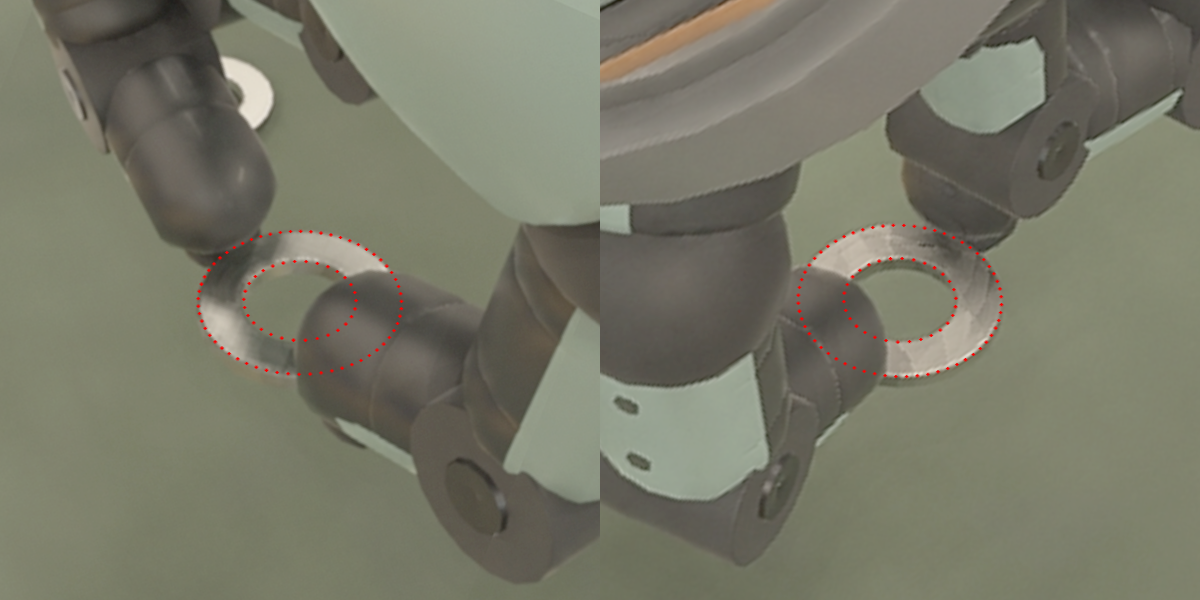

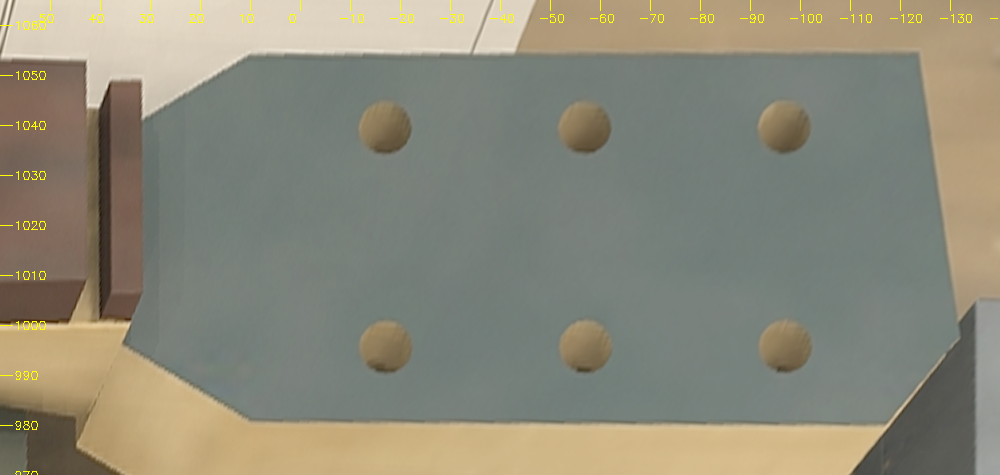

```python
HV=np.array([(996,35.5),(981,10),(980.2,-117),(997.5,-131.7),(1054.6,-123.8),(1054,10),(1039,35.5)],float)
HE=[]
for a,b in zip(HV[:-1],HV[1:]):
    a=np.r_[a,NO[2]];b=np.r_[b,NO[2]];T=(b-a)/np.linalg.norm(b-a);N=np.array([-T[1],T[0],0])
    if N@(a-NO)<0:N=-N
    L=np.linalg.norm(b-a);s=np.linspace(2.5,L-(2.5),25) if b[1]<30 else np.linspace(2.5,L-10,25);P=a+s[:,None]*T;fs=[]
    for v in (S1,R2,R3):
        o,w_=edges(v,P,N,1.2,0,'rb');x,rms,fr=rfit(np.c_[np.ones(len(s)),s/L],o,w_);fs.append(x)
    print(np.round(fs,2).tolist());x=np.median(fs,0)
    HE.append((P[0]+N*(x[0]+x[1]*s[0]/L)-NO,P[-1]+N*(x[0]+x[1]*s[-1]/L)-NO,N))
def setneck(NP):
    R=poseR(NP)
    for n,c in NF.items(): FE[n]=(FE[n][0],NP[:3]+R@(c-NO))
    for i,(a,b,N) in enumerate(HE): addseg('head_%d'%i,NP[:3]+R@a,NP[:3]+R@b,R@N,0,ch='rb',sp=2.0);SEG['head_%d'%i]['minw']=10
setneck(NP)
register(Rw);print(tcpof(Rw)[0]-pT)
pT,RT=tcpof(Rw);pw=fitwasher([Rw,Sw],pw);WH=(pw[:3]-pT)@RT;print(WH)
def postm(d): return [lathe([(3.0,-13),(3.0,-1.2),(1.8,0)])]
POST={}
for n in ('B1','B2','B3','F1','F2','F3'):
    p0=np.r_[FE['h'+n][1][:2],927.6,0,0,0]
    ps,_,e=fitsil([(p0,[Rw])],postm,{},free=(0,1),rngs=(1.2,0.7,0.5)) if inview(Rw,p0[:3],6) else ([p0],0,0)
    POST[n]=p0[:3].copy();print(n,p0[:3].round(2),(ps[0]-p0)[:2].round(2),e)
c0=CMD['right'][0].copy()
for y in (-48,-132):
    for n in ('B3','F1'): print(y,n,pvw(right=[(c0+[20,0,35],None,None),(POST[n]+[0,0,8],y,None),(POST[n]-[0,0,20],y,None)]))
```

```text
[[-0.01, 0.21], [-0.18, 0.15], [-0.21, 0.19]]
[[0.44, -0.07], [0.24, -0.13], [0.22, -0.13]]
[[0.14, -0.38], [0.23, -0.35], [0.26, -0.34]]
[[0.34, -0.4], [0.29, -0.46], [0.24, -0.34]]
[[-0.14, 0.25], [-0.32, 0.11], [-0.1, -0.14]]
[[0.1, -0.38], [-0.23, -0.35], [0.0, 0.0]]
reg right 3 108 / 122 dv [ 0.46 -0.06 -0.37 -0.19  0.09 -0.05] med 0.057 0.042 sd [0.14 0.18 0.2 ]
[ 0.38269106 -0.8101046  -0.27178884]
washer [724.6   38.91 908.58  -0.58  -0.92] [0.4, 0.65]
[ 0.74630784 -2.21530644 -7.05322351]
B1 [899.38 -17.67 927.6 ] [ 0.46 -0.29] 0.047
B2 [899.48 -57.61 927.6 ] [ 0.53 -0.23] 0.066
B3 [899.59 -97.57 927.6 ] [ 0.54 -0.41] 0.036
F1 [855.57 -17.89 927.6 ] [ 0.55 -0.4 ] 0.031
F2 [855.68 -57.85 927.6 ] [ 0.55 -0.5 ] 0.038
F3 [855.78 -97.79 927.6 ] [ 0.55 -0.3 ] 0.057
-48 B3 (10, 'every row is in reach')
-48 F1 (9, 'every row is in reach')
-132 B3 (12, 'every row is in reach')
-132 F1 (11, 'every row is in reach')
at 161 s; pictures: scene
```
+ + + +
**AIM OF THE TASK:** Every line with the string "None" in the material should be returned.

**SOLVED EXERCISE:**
    L=np.linalg.norm(b-a);s=np.linspace(2.5,L-(2.5),25) if b[1]<30 else np.linspace(2.5,L-10,25);P=a+s[:,None]*T;fs=[]
    for n in ('B3','F1'): print(y,n,pvw(right=[(c0+[20,0,35],None,None),(POST[n]+[0,0,8],y,None),(POST[n]-[0,0,20],y,None)]))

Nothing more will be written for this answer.